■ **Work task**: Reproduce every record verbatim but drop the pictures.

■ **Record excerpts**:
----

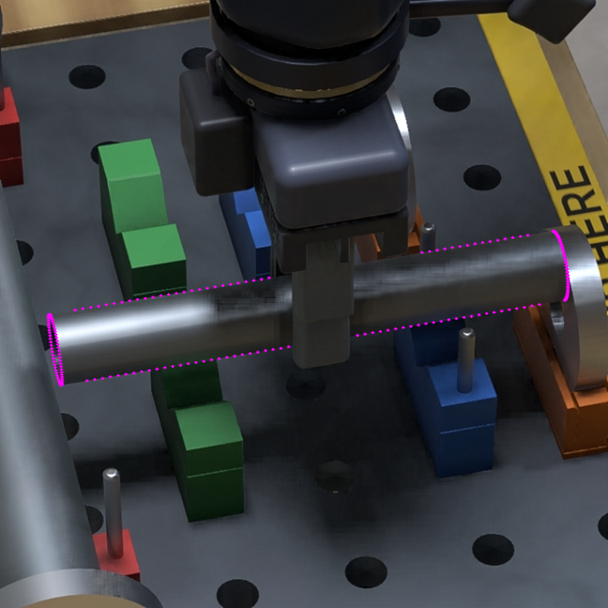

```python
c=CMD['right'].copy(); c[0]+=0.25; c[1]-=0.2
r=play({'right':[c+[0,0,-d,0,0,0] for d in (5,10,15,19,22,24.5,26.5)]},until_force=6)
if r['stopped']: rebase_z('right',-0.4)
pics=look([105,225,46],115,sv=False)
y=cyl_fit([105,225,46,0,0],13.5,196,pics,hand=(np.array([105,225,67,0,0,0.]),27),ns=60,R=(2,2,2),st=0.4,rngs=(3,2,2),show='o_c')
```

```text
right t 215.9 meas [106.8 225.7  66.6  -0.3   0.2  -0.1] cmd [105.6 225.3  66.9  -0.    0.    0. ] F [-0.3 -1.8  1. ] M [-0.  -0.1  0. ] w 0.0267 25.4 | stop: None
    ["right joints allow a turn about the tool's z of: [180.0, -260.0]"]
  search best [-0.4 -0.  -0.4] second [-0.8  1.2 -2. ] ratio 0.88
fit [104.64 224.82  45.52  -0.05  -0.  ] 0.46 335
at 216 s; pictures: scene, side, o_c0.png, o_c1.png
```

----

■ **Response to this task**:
```python
c=CMD['right'].copy(); c[0]+=0.25; c[1]-=0.2
r=play({'right':[c+[0,0,-d,0,0,0] for d in (5,10,15,19,22,24.5,26.5)]},until_force=6)
if r['stopped']: rebase_z('right',-0.4)
pics=look([105,225,46],115,sv=False)
y=cyl_fit([105,225,46,0,0],13.5,196,pics,hand=(np.array([105,225,67,0,0,0.]),27),ns=60,R=(2,2,2),st=0.4,rngs=(3,2,2),show='o_c')
```

```text
right t 215.9 meas [106.8 225.7  66.6  -0.3   0.2  -0.1] cmd [105.6 225.3  66.9  -0.    0.    0. ] F [-0.3 -1.8  1. ] M [-0.  -0.1  0. ] w 0.0267 25.4 | stop: None
    ["right joints allow a turn about the tool's z of: [180.0, -260.0]"]
  search best [-0.4 -0.  -0.4] second [-0.8  1.2 -2. ] ratio 0.88
fit [104.64 224.82  45.52  -0.05  -0.  ] 0.46 335
at 216 s; pictures: scene, side, o_c0.png, o_c1.png
```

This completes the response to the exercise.